К обеду я вернулась в «Ритц», портье позвонил, как и обещал, сразу же. Отпуская меня, очкарик сквозь зубы посоветовал:
— Не стоит так свободно разгуливать по городу, кроме нас многие знают, что вы жили в «Ритце» все это время, к тому же в обществе немца из разведки.
Я не стала отвечать, лишь презрительно фыркнув, но решила, что он прав. Нельзя бесконечно испытывать судьбу, пора и правда уезжать из Парижа.
Я оказалась выкинута из жизни совсем. Шпатц уехал еще раньше, друзья либо разбежались, либо умерли, либо отказались от меня. Дело стольких лет закрыто. Я никому не нужна…
«Занимайтесь модой, мадемуазель…» Какой и где?! Кому нужна мода в сумасшедшем мире, где правят «комитеты по чистке»?
Где-то далеко еще шла война, гибли люди, раздавались взрывы… Но в Швейцарии было тихо, так тихо, что в реальность остального мира плохо верилось. Швейцария стала приютом для многих, кто больше не желал слушать о коллаборационизме, кто хотел и мог позволить себе спокойную жизнь.
В Швейцарии тихо. Сначала эта тишина без громогласных маршей, без криков возбужденной толпы, без злости, ярости, гнева и отчаяния показалась истинным раем. Я даже пожалела, что не уехала сюда давным-давно, сразу после закрытия своего Дома. Все равно толку от моего пребывания в Париже и даже попыток стать тайной переговорщицей на высшем уровне никакого, только испортила отношение к себе со стороны французов, которых легко убедили, что, продавая духи в магазине на рю Камбон, я нанесла страшный вред делу Сопротивления и стала предательницей!
Подвергаться риску быть оплеванной или снова допрошенной в Комитете не хотелось.

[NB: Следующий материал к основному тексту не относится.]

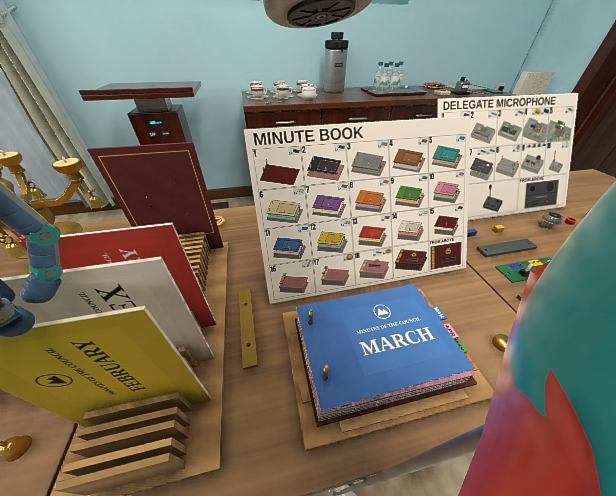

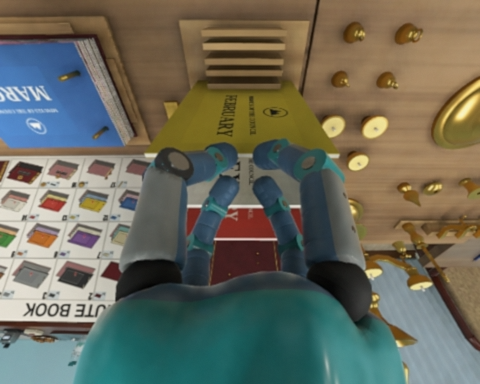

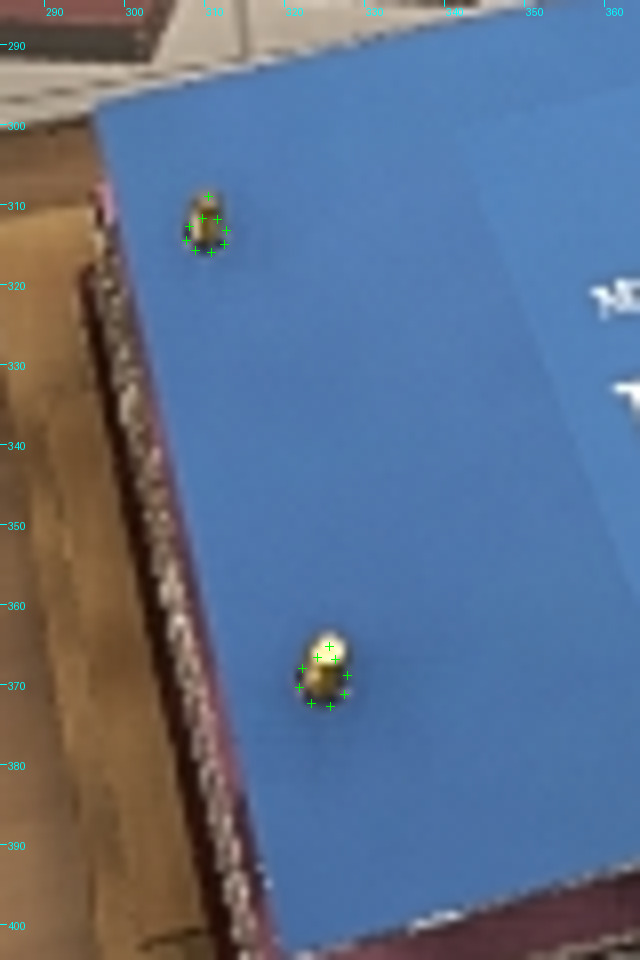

Дом моделей закрыт, магазин справлялся и без меня. Мои деньги лежали в банках Швейцарии, где же жить мне?
В Швейцарию перебрался и товарищ по несчастью Шпатц. Что у меня за судьба такая — содержать мужчин? Наверное, возможно одно из двух — либо мужчина содержит тебя, либо ты его.

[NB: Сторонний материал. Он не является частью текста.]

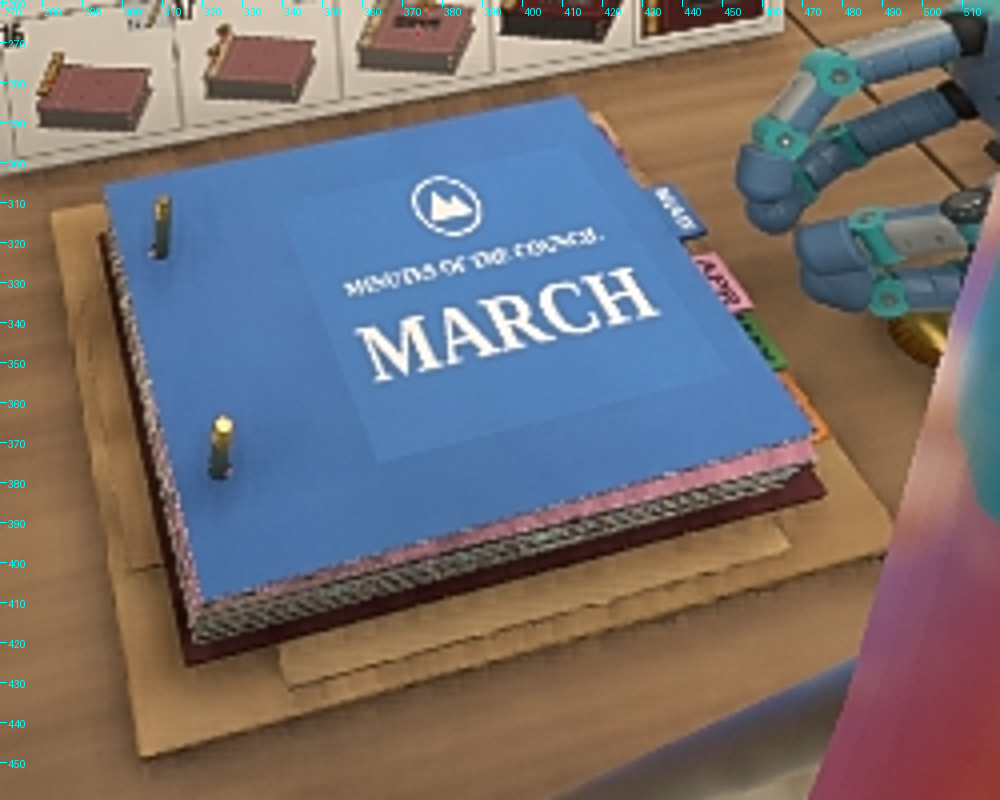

Я никогда не могла допустить, чтобы меня содержали, даже Бой. И герцог Вестминстерский тоже, получая сумасшедшие подарки, тут же отдаривала не меньшими.

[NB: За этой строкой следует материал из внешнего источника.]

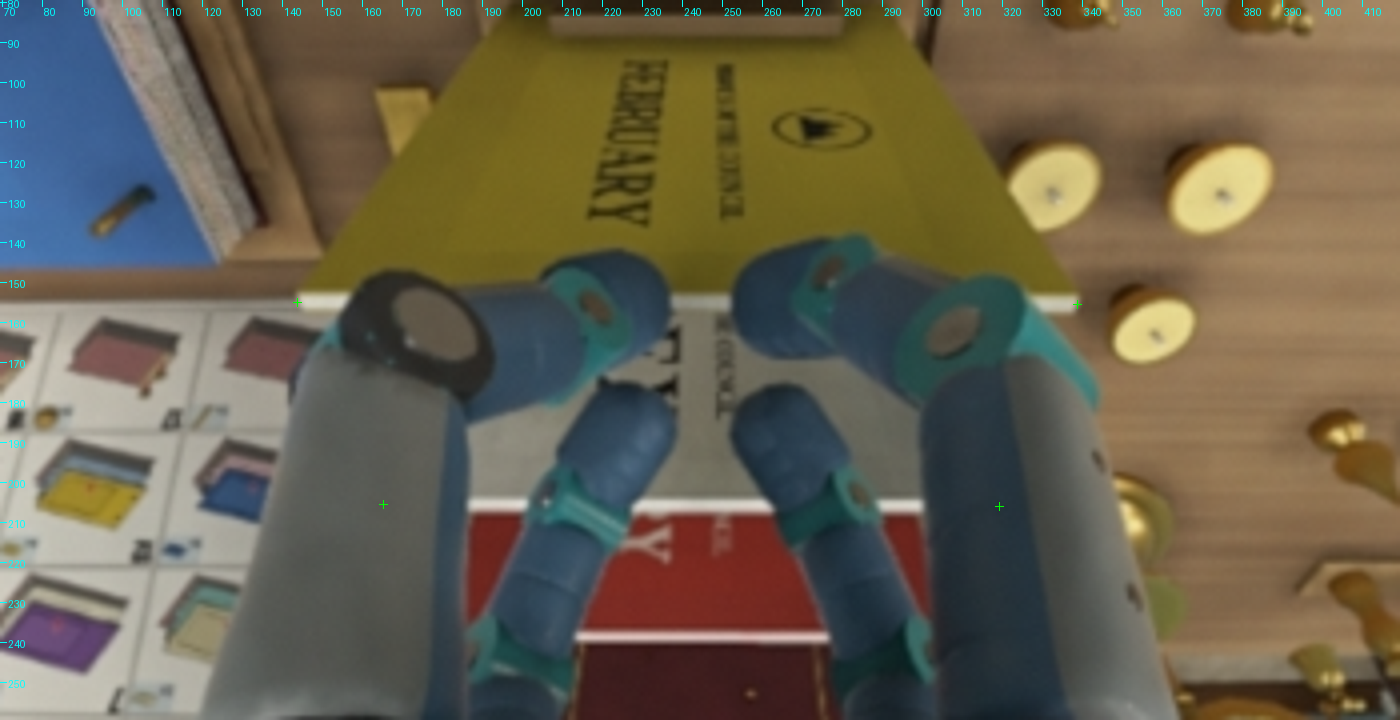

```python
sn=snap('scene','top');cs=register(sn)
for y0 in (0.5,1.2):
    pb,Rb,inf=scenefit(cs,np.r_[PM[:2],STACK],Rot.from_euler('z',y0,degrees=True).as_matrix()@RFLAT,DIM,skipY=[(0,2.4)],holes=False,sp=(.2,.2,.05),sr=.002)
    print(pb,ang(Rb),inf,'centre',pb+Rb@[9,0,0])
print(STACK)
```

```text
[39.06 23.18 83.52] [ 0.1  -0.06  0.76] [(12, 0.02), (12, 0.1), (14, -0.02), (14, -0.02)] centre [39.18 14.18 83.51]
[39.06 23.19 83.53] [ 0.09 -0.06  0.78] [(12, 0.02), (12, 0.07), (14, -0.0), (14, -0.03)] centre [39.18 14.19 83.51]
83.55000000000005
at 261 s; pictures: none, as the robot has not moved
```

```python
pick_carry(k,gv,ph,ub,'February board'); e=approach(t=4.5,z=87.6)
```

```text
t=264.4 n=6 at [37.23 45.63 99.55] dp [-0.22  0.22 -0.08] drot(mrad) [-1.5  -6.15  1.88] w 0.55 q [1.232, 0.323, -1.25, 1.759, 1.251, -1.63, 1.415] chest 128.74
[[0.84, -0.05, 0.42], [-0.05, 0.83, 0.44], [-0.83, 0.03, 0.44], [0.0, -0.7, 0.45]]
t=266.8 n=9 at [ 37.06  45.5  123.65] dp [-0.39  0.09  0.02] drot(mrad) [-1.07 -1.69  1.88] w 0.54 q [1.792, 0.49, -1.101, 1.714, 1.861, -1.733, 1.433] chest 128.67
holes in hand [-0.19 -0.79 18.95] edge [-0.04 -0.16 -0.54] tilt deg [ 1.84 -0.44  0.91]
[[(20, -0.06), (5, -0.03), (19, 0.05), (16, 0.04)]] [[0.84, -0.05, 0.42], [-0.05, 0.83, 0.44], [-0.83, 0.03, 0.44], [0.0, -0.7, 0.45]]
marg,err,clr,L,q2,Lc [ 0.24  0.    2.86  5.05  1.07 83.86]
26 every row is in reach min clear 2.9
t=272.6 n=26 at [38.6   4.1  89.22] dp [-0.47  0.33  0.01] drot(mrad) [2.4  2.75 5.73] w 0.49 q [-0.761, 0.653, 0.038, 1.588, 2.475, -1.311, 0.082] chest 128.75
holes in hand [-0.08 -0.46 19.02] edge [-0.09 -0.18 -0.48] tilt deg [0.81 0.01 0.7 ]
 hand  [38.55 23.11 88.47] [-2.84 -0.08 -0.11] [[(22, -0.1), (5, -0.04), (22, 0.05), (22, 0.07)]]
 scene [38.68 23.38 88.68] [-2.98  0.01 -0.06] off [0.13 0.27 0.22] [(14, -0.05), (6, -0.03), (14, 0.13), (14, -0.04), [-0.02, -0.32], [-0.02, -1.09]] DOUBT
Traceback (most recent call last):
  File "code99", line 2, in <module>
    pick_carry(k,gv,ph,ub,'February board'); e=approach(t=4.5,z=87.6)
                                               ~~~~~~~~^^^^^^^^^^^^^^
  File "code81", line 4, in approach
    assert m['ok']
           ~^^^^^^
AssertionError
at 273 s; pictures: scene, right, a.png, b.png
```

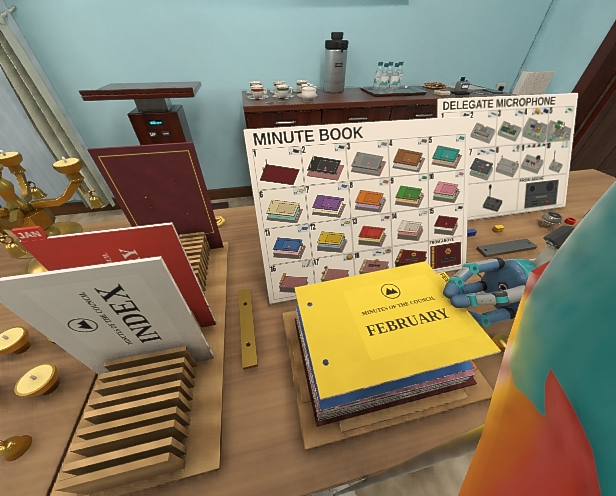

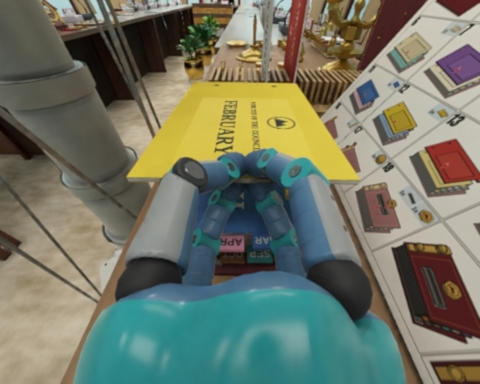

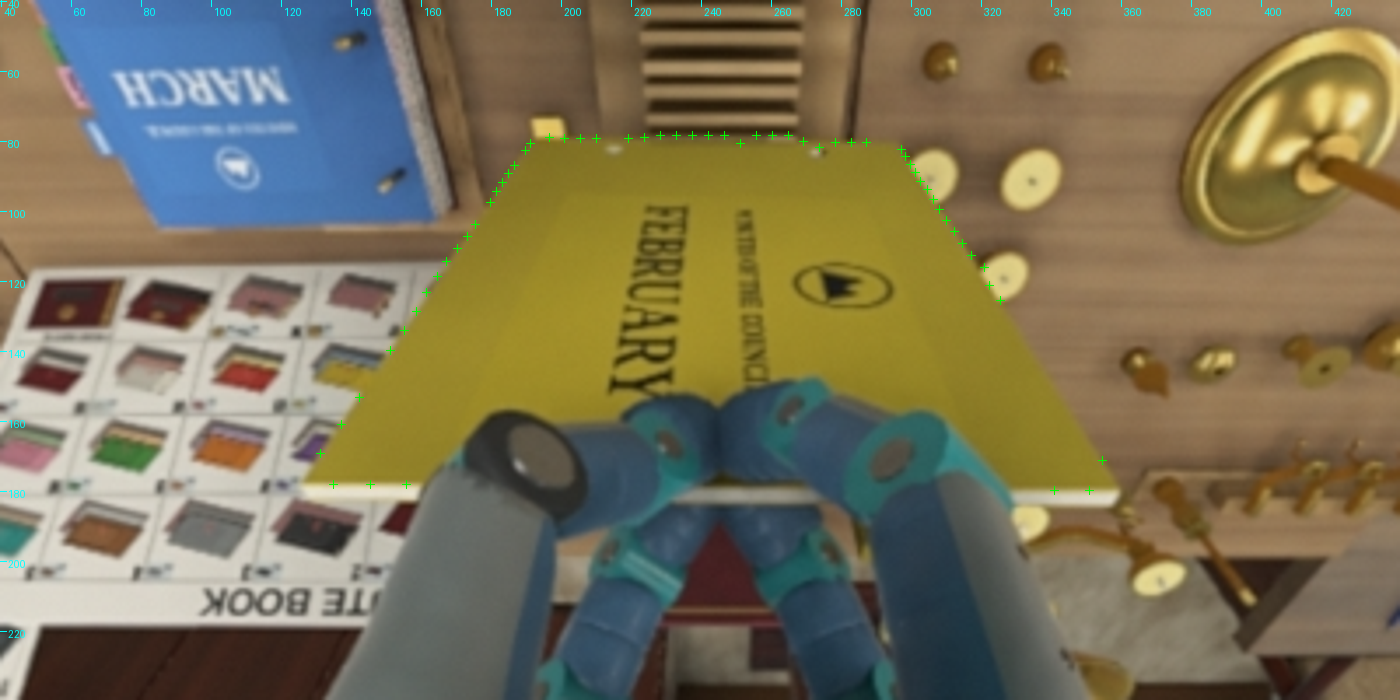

Наверное, с сильными мужчинами так нельзя, самостоятельная женщина рядом их не устраивает, они должны довлеть и быть хозяевами. Но рядом со мной оказывалось куда больше слабых мужчин, они могли быть талантливыми, даже гениальными, но зарабатывать деньги не умели. Это тоже талант.
И я содержала своих мужчин, не только тех, с кем спала, но и тех, кому просто требовалась помощь. Интересно, что они просили эту помощь, если попадали в трудное положение, даже сильные просили, потому что считали меня равной себе.
Шпатц не просил, он ее просто брал. К тому же красавчик прекрасно знал мое уязвимое место: участие в операции «Шляпка». Расскажи Шпатц все в своей интерпретации, я никогда не отмылась бы от грязи. Мне наплевать на мнение «комитетчиков», но желания, чтобы многочисленные газеты снова и снова поливали грязью мое имя, конечно, не было.
— Чего ты хочешь?
— Денег, — Шпатц спокойно пожал плечами. — Я же должен на что-то жить.
Он получил и еще долго получал свою долю, молчал, хотя время от времени угрожал, что все расскажет, «потому что совесть не позволяет молчать».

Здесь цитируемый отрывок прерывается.